Last Step: Please leave a rating and comment letting us know how you liked this recipe! This helps our business to thrive and continue providing free, high-quality recipes for you.
Nutrition
Did You Make This?
Leave a comment & rating below or tag
@royalmorsel on social media!

Categories:
You might also like...

Cheeseburger Queso Sliders
Juicy beef, sweet-charred peppers, and a silky queso drizzle turn these sliders into the ultimate crowd-pleasing bite for game day or weeknight fun.

Short Ribs with Garlic Mash
Melt-in-your-mouth braised short ribs nestled over creamy garlic mashed potatoes, all in a rich, herb-scented sauce that feels like a warm hug.

Cheesy Garlic Pull-Apart Bread
Golden, garlicky pull-apart loaf swaddled in buttery herbs and stretchy mozzarella that begs to be shared warm from the oven.

Did You Make This?
Leave a comment & rating below or tag @royalmorsel on social media!
Rate This Recipe
Share This Recipe
Enjoyed this recipe?
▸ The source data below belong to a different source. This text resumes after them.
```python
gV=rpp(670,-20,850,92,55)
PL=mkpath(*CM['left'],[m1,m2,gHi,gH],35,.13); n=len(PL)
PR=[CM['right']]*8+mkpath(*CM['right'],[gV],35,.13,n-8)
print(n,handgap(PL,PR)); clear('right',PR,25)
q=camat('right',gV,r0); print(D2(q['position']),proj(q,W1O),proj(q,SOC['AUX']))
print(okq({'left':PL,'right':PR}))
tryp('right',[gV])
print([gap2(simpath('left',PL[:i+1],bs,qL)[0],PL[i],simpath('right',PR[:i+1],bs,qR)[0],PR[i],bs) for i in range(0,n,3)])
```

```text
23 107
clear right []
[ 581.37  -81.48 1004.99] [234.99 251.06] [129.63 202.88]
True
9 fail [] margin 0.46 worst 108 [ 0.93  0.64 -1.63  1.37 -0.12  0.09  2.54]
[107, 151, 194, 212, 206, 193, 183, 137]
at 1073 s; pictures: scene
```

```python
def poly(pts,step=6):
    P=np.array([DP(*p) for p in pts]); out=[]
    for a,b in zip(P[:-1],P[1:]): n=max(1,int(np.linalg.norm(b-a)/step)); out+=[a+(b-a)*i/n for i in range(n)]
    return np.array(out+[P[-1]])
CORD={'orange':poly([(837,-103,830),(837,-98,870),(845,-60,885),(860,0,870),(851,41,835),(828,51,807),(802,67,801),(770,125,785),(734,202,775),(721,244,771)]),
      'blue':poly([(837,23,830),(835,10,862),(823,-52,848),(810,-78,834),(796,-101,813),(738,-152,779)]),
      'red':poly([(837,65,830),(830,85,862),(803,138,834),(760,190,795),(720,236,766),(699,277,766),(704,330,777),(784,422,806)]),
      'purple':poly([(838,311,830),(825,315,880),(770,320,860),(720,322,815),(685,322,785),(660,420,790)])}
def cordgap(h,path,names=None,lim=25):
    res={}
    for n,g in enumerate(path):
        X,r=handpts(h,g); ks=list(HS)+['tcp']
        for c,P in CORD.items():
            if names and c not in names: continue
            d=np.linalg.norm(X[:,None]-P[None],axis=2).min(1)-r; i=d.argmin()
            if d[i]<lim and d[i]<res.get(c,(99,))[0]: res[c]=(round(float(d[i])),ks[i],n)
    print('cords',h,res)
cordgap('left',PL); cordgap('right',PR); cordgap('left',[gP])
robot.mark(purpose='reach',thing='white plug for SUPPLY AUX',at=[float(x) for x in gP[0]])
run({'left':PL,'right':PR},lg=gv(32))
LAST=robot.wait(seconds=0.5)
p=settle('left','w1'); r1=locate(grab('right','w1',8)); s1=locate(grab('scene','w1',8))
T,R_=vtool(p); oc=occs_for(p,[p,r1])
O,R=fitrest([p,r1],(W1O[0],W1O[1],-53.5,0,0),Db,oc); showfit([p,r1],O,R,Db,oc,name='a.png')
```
Share it with friends and family, and don't forget to leave a review!
Comments (1)
This recipe looks amazing! Can't wait to try it.
Comments are stored locally in your browser. Server comments are displayed alongside your local comments.
Hi, I'm Emma!
What's Popular
30-Minute Meals!
Join to receive our email series which contains a round-up of some of our quick and easy family favorite recipes.